El evangelio ártico según Björk

La apuesta intimista de la artista deja frío al público de su único recital en España

La cantante Björk, durante su única actuación en España, en la Cidade da Cultura de Santiago. / ÓSCAR CORRAL

Su música parece nacer del aislamiento total. Como si al construirla únicamente la rodease el cielo del norte y de la tierra inhóspita que hay a pocos kilómetros del Círculo Polar Ártico. Las metáforas, y los tópicos, se agolpan cuando la islandesa Björk (Reikiavik, 1965) expone su música sinuosa y como arrancada de un cristal helado. Anoche en Santiago de Compostela —su única parada en España tras anular, por un problema de garganta, conciertos en Oporto y Barcelona—, sonó a criatura boreal y mostró que lo suyo hace ya muchos años que ha escapado de los convencionalismos.

Biophilia, su séptimo elepé, publicado el año pasado, centró el repertorio de Björk. Hace ya 10 años, tal vez desde aquel hermoso y hermético Vespertine, que sus canciones adelgazan, abandonan patrones rítmicos mecánicos y se abandonan a una suerte de melodía sin retornos, con escasos o muy ocultos estribillos, y donde la voz manda sin contestación. Un coro de 14 mujeres nórdicas, también empleadas a modo de cuerpo de danza, reforzó ayer esta suerte de gospel ártico en que ha convertido su sonido en vivo. Un batería centrado en los tambores electrónicos y un encargado de teclados, samplers y otros aparatos, pusieron la carne instrumental. Tres enormes pantallas proyectaron vídeos que convenían a la canción, en ocasiones abstractos, en ocasiones con extraños aires new age.

Entre el público, repartido en la inhóspita y faraónica Cidade da Cultura, cinco mil personas no cumplieron las expectativas de aforo de la organización. La Xunta de Galicia había puesto a la venta 7.000 entradas, a 40 euros, en uno de esos actos que la Administración ha programado para intentar colocar el macrocomplejo ideado por Manuel Fraga en el circuito cultural europeo. Pero la trama no lineal de su música o la eliminación del acento dance de sus primeros discos seguramente pedían un auditorio a cubierto y con asientos.
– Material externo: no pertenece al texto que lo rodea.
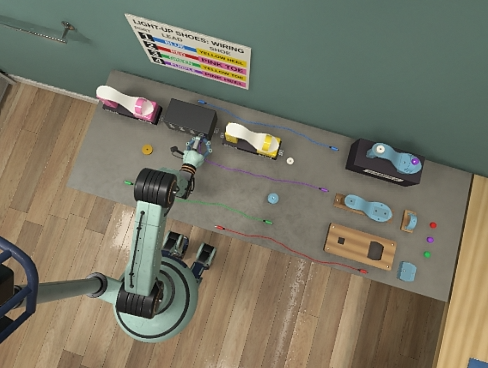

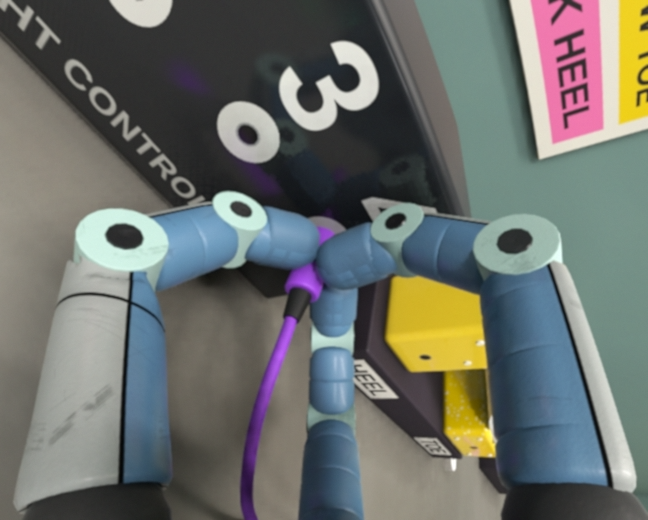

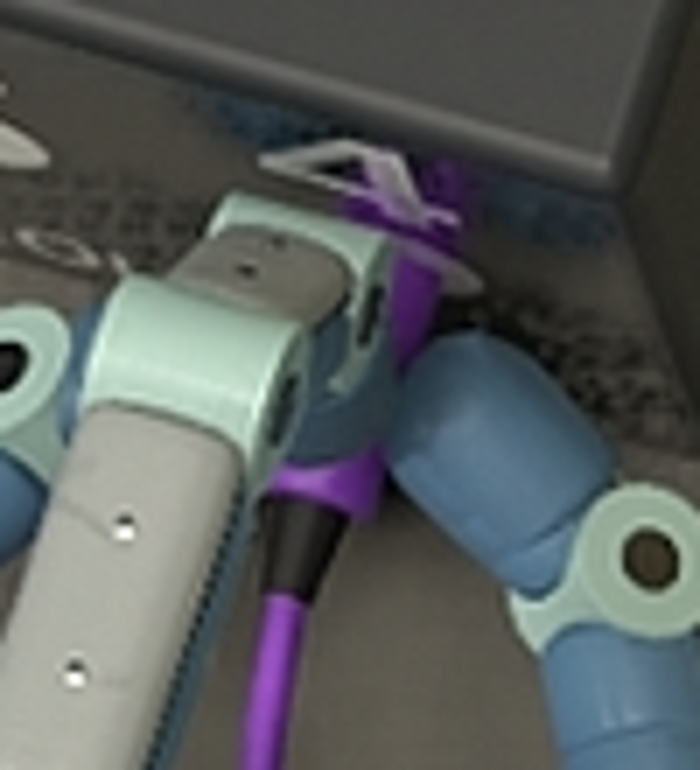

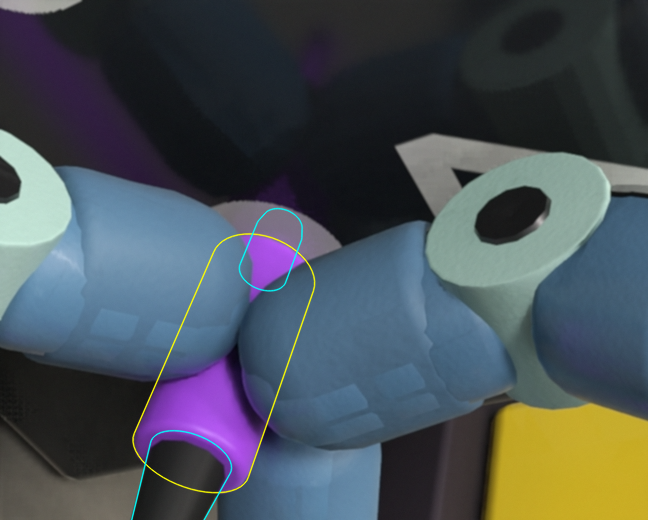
Björk, que una vez funcionó de musa de cierta posmodernidad aún procediendo de familia obrera con militancia sindical, se reservó el material que la hizo viajar más allá de su isla-país de 300.000 habitantes para el tramo final. One day o Declare Independence, de cuando la cantante cruzaba beats de baile con su voz a punto de romperse, acabaron por caer ya cerca de la medianoche. Pero reconfigurados, y pese a los intentos de algún espectador habitual de Debut (1993), resultó difícil soltar los pies.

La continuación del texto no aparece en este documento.